Book Excerpt | Battered Women’s Protective Strategies: Stronger Than You Know
Introduction: A Re-Framing of Stereotypes of Battered Women
About 2 years ago during a conference, I ended up at a lunch table next to a woman who works in a victim assistance program in a southern state. Her state, like many, runs victim assistance programs to help all types of crime victims recover from crime. One service they provide is assistance with the costs of repairs for victims of property crime such as household burglary or vandalism.
This woman specifically handled cases involving domestic violence. She offered the following example, “So if a batterer kicks the door down of his ex-partner, then we can pay for the cost of the repair to the door.” Brief pause. “As long as she has not reunited with him.” I asked her why that was a requirement to receive help. She looked mystified. I asked her if there were any relationship status requirements for assisting other crime victims. “No.” Did other crime victims get interviewed about the better choices they could be making? Better neighborhood? Better locks? Why can’t a woman get help without having to pass some sort of test? She looked — if I was not misreading her expression — astounded and a little annoyed.

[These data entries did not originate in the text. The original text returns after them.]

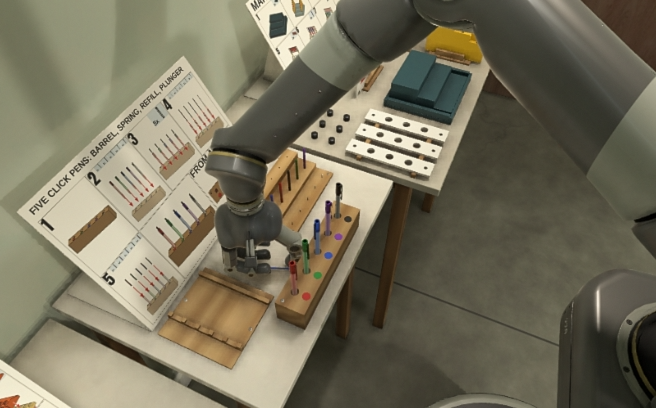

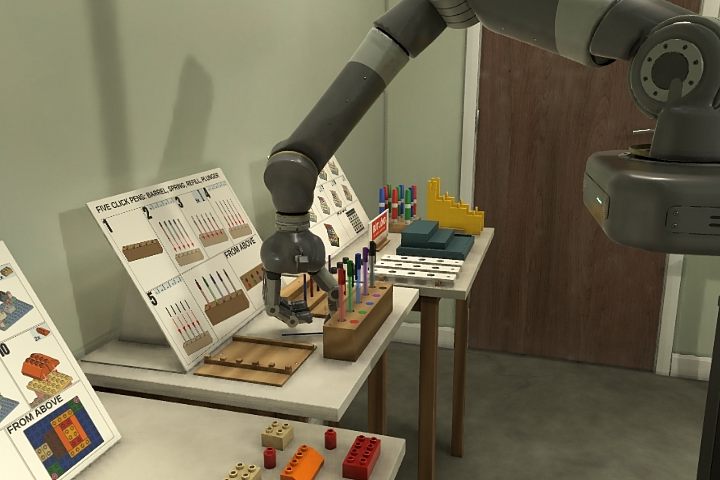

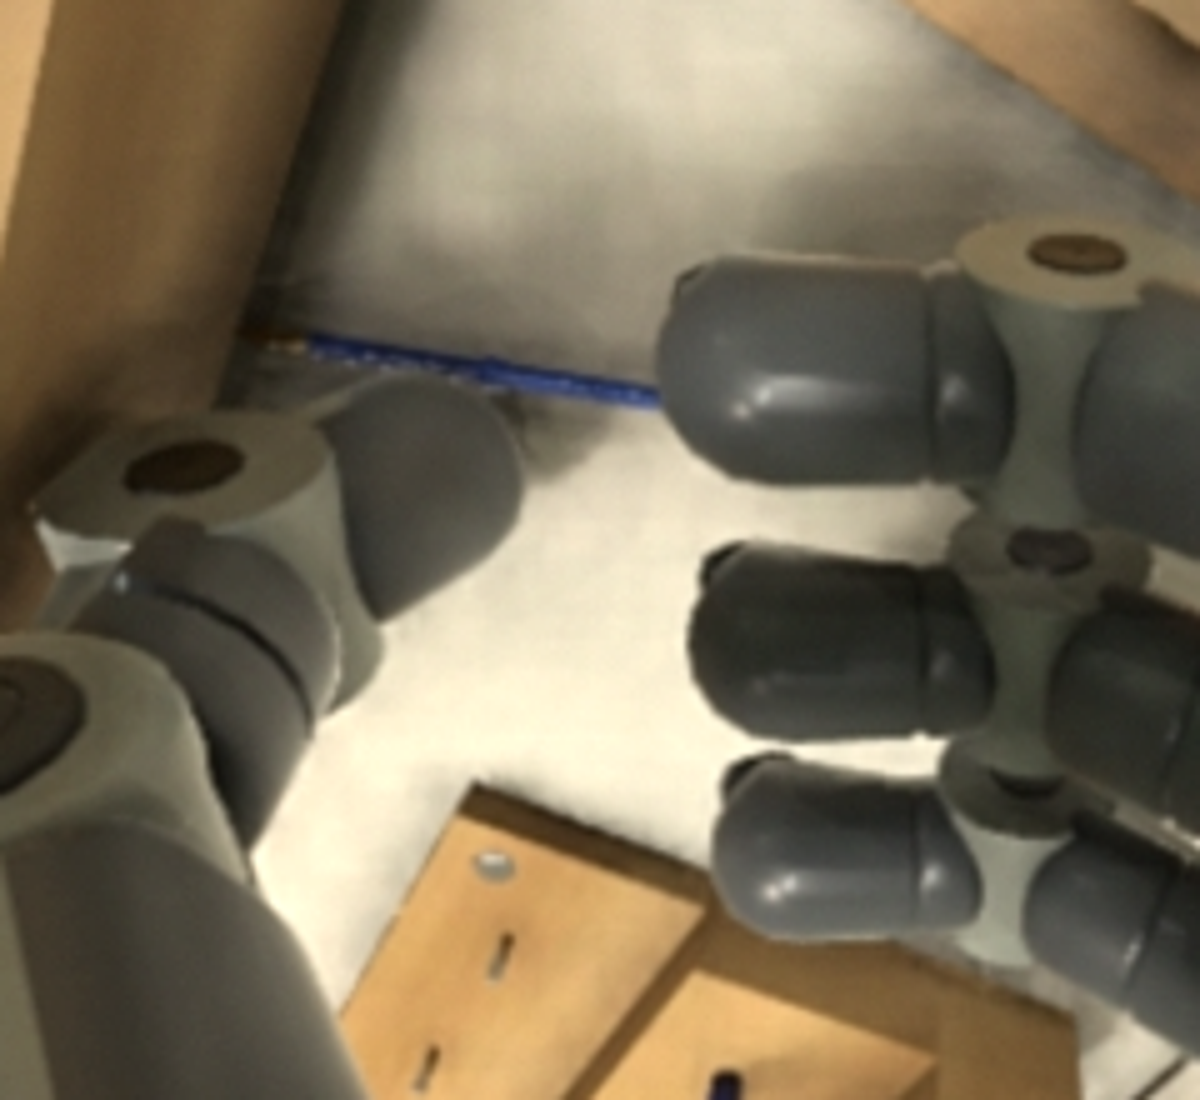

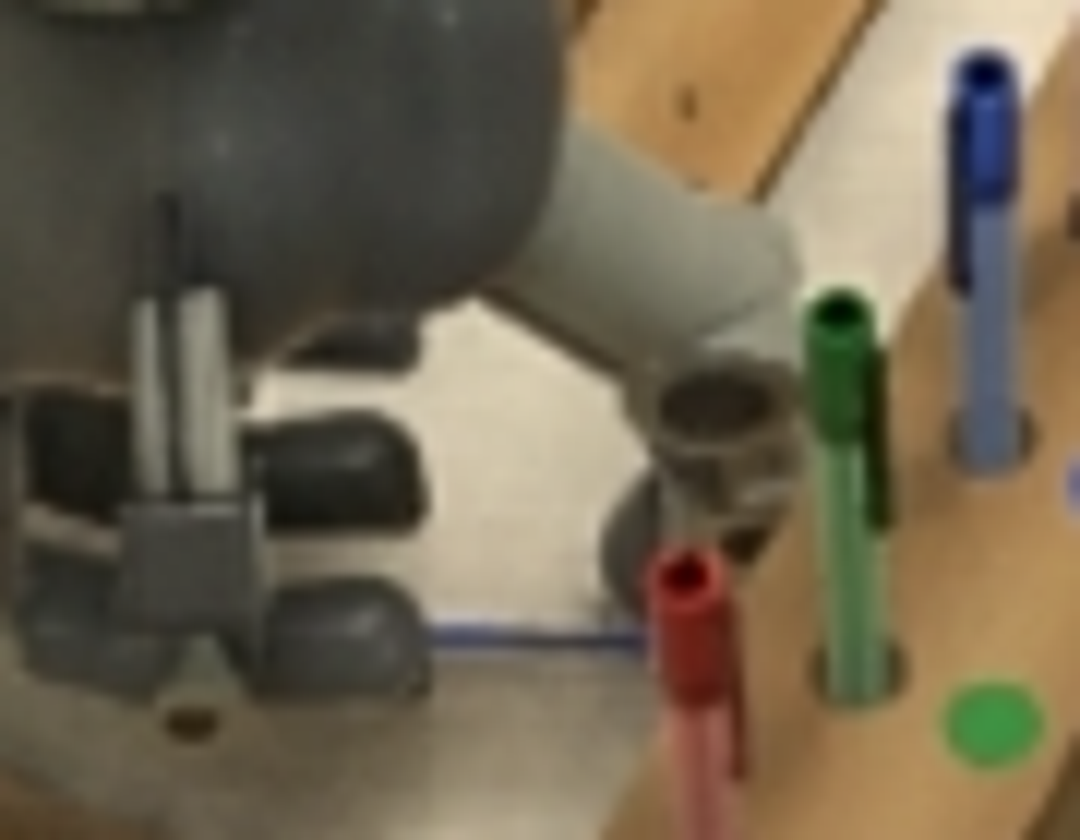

To her credit, there did seem to be some conflict registered on her face as she pondered, apparently for the first time, why it made sense to treat battered women differently from every other category of crime victim. The moment passed, however, and she insisted the situation for battered women was “different” without making any further attempt to specify how.
“Sherry Hamby has written a refreshing, myth busting account of supporting women through domestic violence. This book is unique, turns around some untested but widely held beliefs about safety planning, risk assessment and exit strategies and focuses on working with women to build on their strengths and resourcefulness. Thoroughly researched, clearly argued and challenging in so many ways this brilliant book offers advocates, welfare workers, community agencies, court professionals, educators and researchers a wealth of new ideas and resources.”
— Lorraine Radford, Ph.D., Professor of Social Policy and Social Work, University of Central Lancashire
“Dr. Hamby’s book helps to shift the lens through which we view, and too often judge, the actions of women in violent relationships. The perspective she offers will be useful to researcher and practitioners alike and should find its way into classrooms in the future where professional are trained. Dr. Hamby also asks important questions that both challenge and help us see battered women in a new ways — ways that help ground our community responses to them in a nuanced and fundamental understanding of their strengths, priorities, values and survival strategies. Indeed, the book, which is grounded in both a thorough examination of research on intimate partner violence and careful listening to women’s lived experiences contributes to more complex models of women’s lives.”
— Victoria L. Banyard, Ph.D., Professor, Department of Psychology, University of New Hampshire
“This is a powerful book…. [A] must-read for students, researchers, practitioners or anyone else who seeks to move beyond the tired questions of “why doesn’t she leave?” to understand survivors’ arduous struggle to find safety and stability for themselves and their children.”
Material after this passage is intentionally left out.